Depois de 160 anos, os conservadores perderam, nas eleições de 8 de junho, o acento no Parlamento por essa cidade do sudeste da Inglaterra, graças à mobilização de jovens que se vingaram pelo Brexit, pelo qual culpam os mais velhos.

Os trabalhistas ganharam um assento com uma candidata pró-europeia e por apenas 187 votos, "uma comoção", lamentou Kevin Brocklebank, uma publicitária de 60 anos que votou nos conservadores. "Esperava que fosse (um resultado) apertado, mas não achava que fosse ocorrer".

Julian Brazier, um eurocético, foi deputado por Canterbury desde 1987, até que a trabalhista Rosie Duffield se impôs com uma campanha porta a porta.

"Tentava reduzir a vantagem dos conservadores, não imaginava que tivesse chances (de ganhar)", explicou Duffield à AFP. "Foi uma grande notícia".

Para a deputada, o Brexit, rejeitado por 53% dos eleitores de Canterbury no referendo de 23 de junho de 2016, prejudicará a economia da cidade.

- 40.000 estudantes -

"Nossa economia depende de nossa relação com a Europa", disse a deputada, citando o turismo (14% dos empregos) e os programas de intercâmbio internacionais que dão dinamismo às três universidades locais.

A presença de 40.000 estudantes na cidade contribuiu para "esta autêntica surpresa" nas eleições, estima Amelia Hadfield, professora da Universidade Christian Church de Canterbury, e a diretora do Centro de estudos europeus.

"A maioria dos jovens votaram a favor de continuar na UE, e viram, com estupefação, como o resto do país votava a favor da saída. Estão muito decepcionados, sentem que acabaram com o futuro", explicou.

Havia entre eles "uma determinação muito grande a não deixar passar esta oportunidade", acrescentou.

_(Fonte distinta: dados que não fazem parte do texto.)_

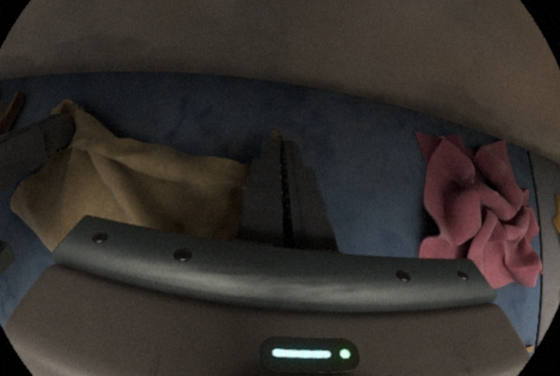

Em apenas um ano, desde o referendo, o número de eleitores registrados em Canterbury aumentou 10%, um aumento que favoreceu os trabalhistas, que duplicaram seu número de votos enquanto os conservadores se limitaram a manter os seus.

- Votos comprados -

Tobias Issac, de 19 anos, votou pela primeira vez em 8 de junho. Não se registrou como eleitor no ano passado, achando que "não tinha suficiente experiência política".

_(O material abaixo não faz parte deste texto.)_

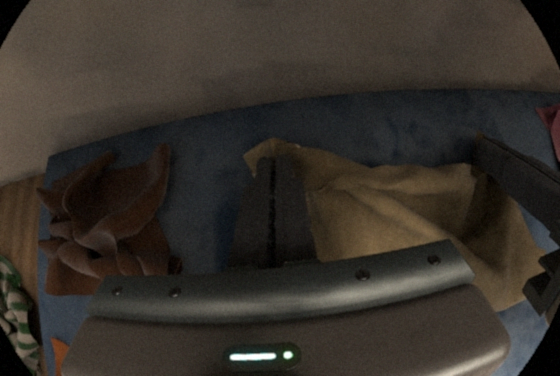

Chateado pelo Brexit, este estudante de fotografia decidiu votar nos trabalhistas, embora toda a sua família vote nos conservadores.

A vitória trabalhista ainda desanima alguns. John Lemond, de 62 anos, afirma que Rosie Duffield "não representa Canterbury", e que os trabalhistas "compraram" os votos dos estudantes prometendo acabar com as taxas universitárias.

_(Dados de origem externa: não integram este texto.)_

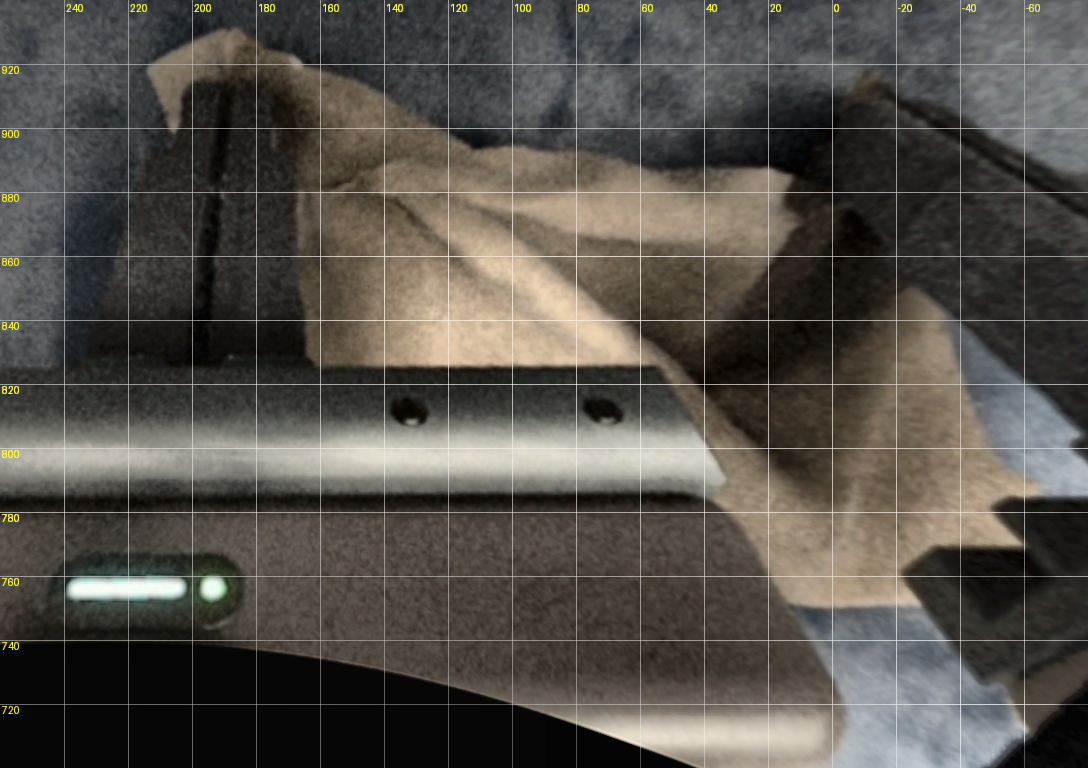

Em um artigo publicado na imprensa nacional, um ex-prefeito de Canterbury, George Metcalfe, pediu que os estudantes votem somente em sua cidade de origem.

"É um erro que aqueles que vivem temporariamente na cidade decidam o clima político que nós, como uma circunscrição tradicionalmente conservadora, mantivemos por mais de 100 anos", lamentou Metcalfe.

A reivindicação foi considerada pouco democrática no campus da Universidade de Christ Church.

Rosie Jacksonhorn, estudante de literatura, não sabe onde estará nas próximas eleições, as locais de 2018. Espera continuar seu mestrado na Alemanha, no ano que vem. "Será quem sabe nossa última oportunidade de partir para estudar no exterior", lamentou.